Jakarta, Infoindependen.com – Anggota Komisi VII DPR RI Mulyanto meminta Menteri Badan Usaha Milik Negara (BUMN) Erick Thohir tidak memaksakan kehendak dalam menargetkan dividen tinggi kepada BUMN, termasuk kepada PLN. Ia mengatakan, Menteri BUMN harus mengukur kemampuan BUMN tersebut dalam memberikan dividen kepada negara.
Sehingga, kata Legislator Dapil Banten III itu, tidak memaksakan kehendak dan sekedar tebar pesona dengan menargetkan dividen tinggi, bila ternyata membahayakan keberlangsungan BUMN. Termasuk kepada PLN yang saat ini diketahui sedang mengalami kesulitan keuangan.
“Menteri BUMN menargetkan total dividen yang dikontribusikan Badan Usaha Milik Negara (BUMN) sebesar Rp80,2 triliun pada 2023, terbesar sepanjang sejarah. Dividen PLN sendiri ditargetkan sebesar Rp2,18 triliun. Menurut saya dividen tersebut terlalu besar dan seperti tebar pesona. Kita harus menyampaikan data keuntungan BUMN termasuk PLN tersebut secara lebih proporsional dan real,” ujar Mulyanto dalam siaran persnya kepada Parlementaria, Rabu (10/5/2023).
Politisi Fraksi PKS ini menambahkan, pemerintah jangan menyembunyikan fakta di balik angka Rp2,18 triliun yang menjadi target dividen PLN di tahun 2023 tersebut. Hal ini perlu diungkap agar publik tidak salah paham.
Dilanjutkannya, memang terjadi kenaikan laba bersih PLN di tahun 2022 yakni menjadi sebesar Rp14,4 triliun dari sebelumnya yang sebesar Rp13.17 triliun. Namun net profit margin PLN (laba bersih dibagi pendapatan) masih sekitar 3,3 persen. Jauh di bawah rata-rata net profit margin industri listrik tahun 2022, yang sebesar 7-10 persen.
“Selain itu, catatan penting lainnya adalah laba bersih tersebut muncul setelah Pemerintah membayar dana subsidi dan kompensasi listrik, yang pada tahun 2022 mencapai sebesar Rp122 triliun. Bila Pemerintah menunggak pembayaran, maka laba PLN tentu akan menjadi negatif,” tambahnya.

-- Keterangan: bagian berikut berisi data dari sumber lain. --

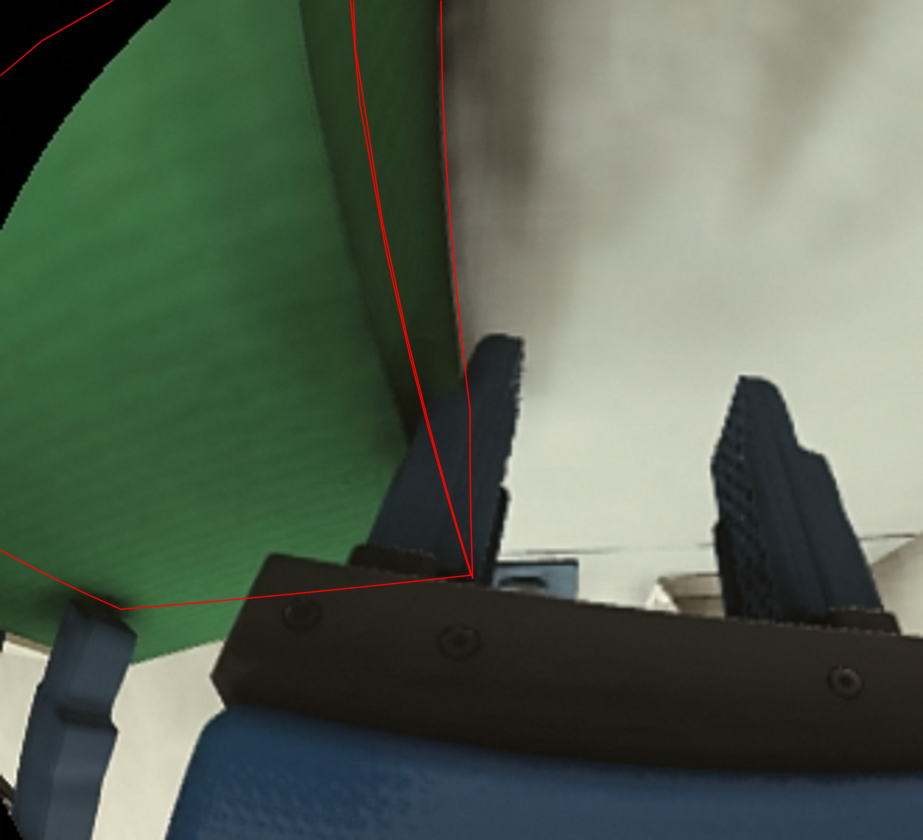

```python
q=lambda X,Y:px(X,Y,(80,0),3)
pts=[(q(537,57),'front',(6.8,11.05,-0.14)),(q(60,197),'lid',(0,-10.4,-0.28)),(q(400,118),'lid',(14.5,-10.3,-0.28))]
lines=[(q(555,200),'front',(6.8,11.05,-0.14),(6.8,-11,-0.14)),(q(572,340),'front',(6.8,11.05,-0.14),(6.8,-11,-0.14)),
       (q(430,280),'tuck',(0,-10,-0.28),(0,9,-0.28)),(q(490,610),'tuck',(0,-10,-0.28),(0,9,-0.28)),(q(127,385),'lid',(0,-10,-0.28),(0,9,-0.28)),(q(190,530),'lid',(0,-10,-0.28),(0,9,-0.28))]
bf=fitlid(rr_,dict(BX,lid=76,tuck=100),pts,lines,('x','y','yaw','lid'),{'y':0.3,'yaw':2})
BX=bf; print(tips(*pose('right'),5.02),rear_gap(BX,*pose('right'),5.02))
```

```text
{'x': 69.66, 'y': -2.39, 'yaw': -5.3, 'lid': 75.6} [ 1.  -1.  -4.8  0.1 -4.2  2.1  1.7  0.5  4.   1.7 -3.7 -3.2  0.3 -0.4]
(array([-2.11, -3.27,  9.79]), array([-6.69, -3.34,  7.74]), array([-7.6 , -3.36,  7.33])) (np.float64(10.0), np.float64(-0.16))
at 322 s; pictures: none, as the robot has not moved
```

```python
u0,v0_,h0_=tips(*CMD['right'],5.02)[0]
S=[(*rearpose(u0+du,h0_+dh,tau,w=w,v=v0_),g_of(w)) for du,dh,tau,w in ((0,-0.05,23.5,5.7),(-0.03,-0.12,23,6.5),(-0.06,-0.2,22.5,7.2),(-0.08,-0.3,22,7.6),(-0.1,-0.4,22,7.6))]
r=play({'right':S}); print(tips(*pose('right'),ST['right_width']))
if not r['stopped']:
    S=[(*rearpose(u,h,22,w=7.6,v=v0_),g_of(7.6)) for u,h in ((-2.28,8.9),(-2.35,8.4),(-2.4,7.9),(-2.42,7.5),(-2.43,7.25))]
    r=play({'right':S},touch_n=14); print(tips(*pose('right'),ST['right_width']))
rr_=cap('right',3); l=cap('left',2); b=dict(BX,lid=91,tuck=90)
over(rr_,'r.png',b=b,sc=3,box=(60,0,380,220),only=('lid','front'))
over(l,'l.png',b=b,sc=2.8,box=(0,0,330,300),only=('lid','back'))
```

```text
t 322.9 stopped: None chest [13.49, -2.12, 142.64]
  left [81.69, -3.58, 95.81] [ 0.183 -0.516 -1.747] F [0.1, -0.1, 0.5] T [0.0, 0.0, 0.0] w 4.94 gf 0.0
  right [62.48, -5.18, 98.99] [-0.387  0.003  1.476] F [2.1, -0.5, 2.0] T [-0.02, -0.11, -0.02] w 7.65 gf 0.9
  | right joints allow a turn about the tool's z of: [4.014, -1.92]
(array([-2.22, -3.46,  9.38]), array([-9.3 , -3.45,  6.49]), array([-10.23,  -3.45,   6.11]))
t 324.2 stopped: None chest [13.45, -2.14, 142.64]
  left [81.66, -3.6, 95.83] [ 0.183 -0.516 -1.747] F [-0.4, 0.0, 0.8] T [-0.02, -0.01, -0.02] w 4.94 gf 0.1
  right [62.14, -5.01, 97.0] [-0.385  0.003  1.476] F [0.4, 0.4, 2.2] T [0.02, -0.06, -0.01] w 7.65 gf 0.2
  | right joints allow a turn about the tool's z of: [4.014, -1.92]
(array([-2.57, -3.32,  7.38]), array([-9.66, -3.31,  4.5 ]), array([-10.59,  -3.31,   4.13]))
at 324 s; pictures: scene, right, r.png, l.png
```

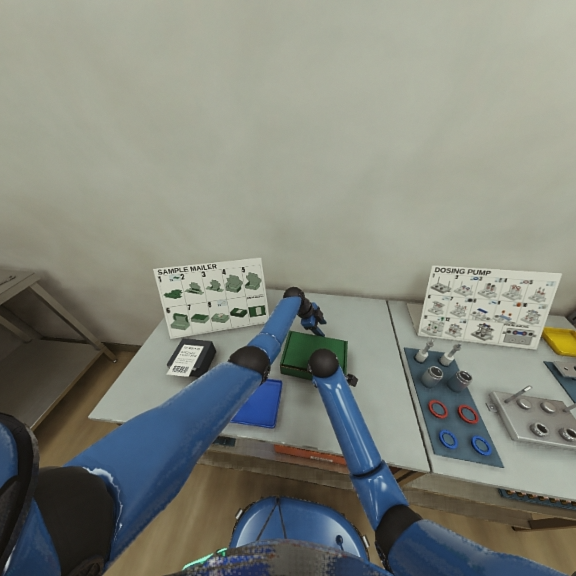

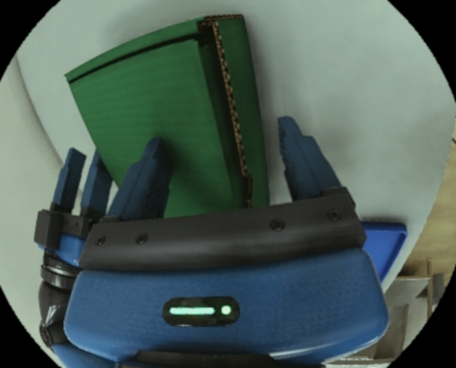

Menurutnya, yang juga tak penting untuk diungkap ke public adalah beban utang PLN masih tinggi, sekitar Rp500 triliun. Pada tahun 2022 bunganya saja mencapai sebesar Rp17 triliun. Ini tentu mengurangi kemampuan PLN untuk berinvestasi.
Di tahun 2022 Pemerintah menyuntikkan dana PMN untuk PLN sebesar Rp5 triliun, yang digunakan untuk menyediakan listrik di daerah terdepan, terpencil dan tertinggal (3T). Tahun sebelumnya dana Penyertaan Modal Negara (PMN) ini mencapai Rp10 triliun.

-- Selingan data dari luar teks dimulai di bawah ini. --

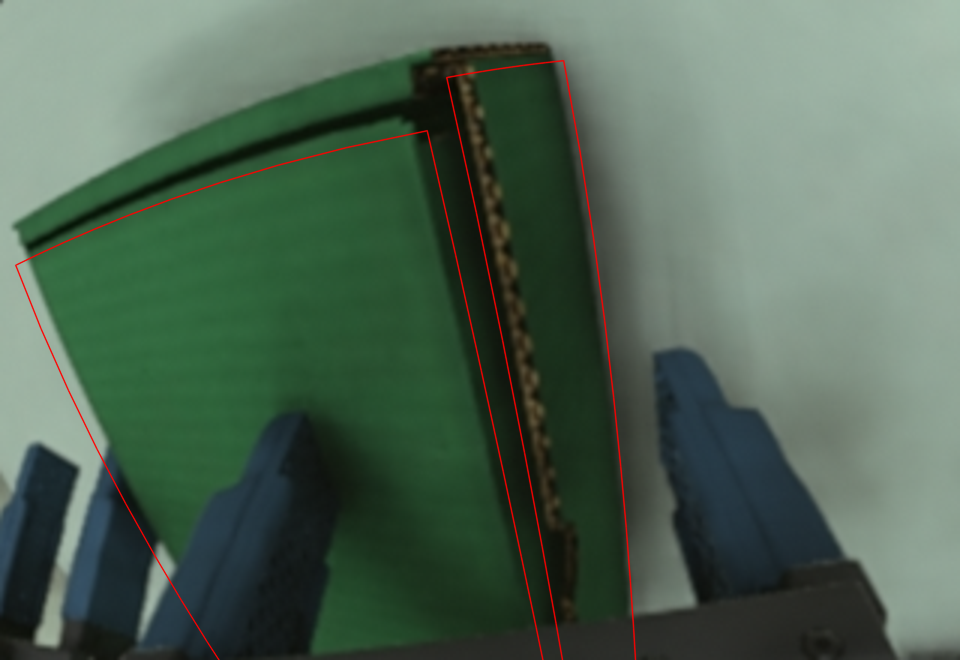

Di sisi lain, surplus listrik di Jawa-Sumatera makin menekan keuangan PLN karena mereka harus membayar listrik yang tidak terpakai akibat skema TOP (take or pay) dalam perjanjian jual-beli listrik swasta.

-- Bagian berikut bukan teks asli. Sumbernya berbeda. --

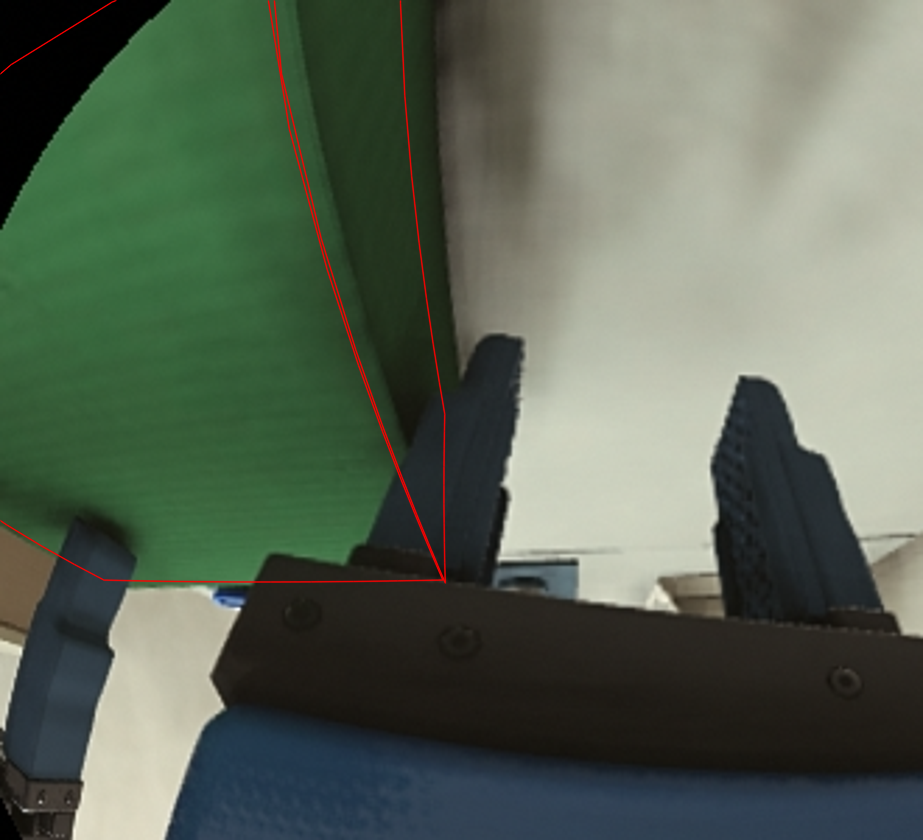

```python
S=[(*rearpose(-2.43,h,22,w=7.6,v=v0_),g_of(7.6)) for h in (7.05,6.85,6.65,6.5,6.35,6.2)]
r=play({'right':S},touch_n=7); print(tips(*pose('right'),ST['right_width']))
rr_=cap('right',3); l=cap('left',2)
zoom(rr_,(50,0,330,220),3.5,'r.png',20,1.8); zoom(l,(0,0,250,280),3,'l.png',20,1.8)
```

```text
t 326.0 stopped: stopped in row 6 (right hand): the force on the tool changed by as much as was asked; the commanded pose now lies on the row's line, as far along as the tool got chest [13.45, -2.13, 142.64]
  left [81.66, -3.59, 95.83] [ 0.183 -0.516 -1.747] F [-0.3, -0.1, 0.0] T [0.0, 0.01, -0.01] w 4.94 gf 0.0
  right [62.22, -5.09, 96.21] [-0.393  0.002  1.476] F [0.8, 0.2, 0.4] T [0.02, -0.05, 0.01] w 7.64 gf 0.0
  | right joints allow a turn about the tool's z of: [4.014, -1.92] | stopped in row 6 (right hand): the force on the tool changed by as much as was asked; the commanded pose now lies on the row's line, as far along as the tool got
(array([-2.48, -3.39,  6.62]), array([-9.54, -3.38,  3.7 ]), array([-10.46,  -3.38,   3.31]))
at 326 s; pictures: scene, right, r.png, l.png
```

“Ke depan di era Energi Baru Energi Terbarukan (EBET), dimana Pemerintah akan mengurangi pembangkit PLTU, termasuk program penutupan dini PLTU, juga makin menekan aspek keuangan PLN. Sebab kontribusi PLTU masih sekitar 70 persen sementara Biaya Pokok Produksi (BPP) PLTU masih jauh lebih murah dari pada listrik EBET. Dengan melihat gambaran makro kondisi PLN tersebut, kita faham bahwa bisnis PLN ini masih tertekan dan sangat bergantung pada kebijakan pemerintah,” tegas Mulyanto.